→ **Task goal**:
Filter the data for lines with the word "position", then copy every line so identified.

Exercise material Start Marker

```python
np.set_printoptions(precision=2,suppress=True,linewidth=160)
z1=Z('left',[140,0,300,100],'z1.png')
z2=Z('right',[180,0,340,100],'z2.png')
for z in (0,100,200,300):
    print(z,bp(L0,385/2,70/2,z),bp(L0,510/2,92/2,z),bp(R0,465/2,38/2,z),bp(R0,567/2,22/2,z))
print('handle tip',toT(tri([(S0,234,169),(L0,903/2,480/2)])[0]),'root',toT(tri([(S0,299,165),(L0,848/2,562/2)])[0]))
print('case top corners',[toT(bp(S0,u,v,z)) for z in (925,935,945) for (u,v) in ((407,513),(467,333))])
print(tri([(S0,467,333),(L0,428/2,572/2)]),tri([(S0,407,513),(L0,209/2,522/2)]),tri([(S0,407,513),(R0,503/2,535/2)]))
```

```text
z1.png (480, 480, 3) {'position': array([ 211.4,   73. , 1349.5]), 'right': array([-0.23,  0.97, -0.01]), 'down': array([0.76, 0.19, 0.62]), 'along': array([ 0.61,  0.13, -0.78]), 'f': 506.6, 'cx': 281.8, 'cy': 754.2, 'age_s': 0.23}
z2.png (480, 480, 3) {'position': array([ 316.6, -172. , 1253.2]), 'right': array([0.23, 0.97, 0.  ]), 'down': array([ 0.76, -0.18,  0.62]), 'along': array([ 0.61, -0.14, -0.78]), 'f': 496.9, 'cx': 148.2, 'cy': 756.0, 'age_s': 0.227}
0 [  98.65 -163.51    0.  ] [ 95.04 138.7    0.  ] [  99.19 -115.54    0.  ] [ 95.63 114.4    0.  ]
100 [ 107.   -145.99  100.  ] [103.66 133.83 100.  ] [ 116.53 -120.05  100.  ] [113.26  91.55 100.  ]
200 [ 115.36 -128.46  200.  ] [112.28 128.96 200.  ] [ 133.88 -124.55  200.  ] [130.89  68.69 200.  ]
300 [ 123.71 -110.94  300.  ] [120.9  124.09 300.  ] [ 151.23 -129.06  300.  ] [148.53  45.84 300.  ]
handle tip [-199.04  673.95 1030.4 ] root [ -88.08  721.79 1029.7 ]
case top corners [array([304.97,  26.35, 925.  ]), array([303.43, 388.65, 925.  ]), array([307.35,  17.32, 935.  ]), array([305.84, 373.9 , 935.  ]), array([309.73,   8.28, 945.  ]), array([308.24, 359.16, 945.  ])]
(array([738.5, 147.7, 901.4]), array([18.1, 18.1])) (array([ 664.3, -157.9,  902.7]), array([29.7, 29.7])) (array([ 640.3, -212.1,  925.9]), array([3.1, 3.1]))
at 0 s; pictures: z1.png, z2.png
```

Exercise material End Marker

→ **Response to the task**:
z1.png (480, 480, 3) {'position': array([ 211.4,   73. , 1349.5]), 'right': array([-0.23,  0.97, -0.01]), 'down': array([0.76, 0.19, 0.62]), 'along': array([ 0.61,  0.13, -0.78]), 'f': 506.6, 'cx': 281.8, 'cy': 754.2, 'age_s': 0.23}
z2.png (480, 480, 3) {'position': array([ 316.6, -172. , 1253.2]), 'right': array([0.23, 0.97, 0.  ]), 'down': array([ 0.76, -0.18,  0.62]), 'along': array([ 0.61, -0.14, -0.78]), 'f': 496.9, 'cx': 148.2, 'cy': 756.0, 'age_s': 0.227}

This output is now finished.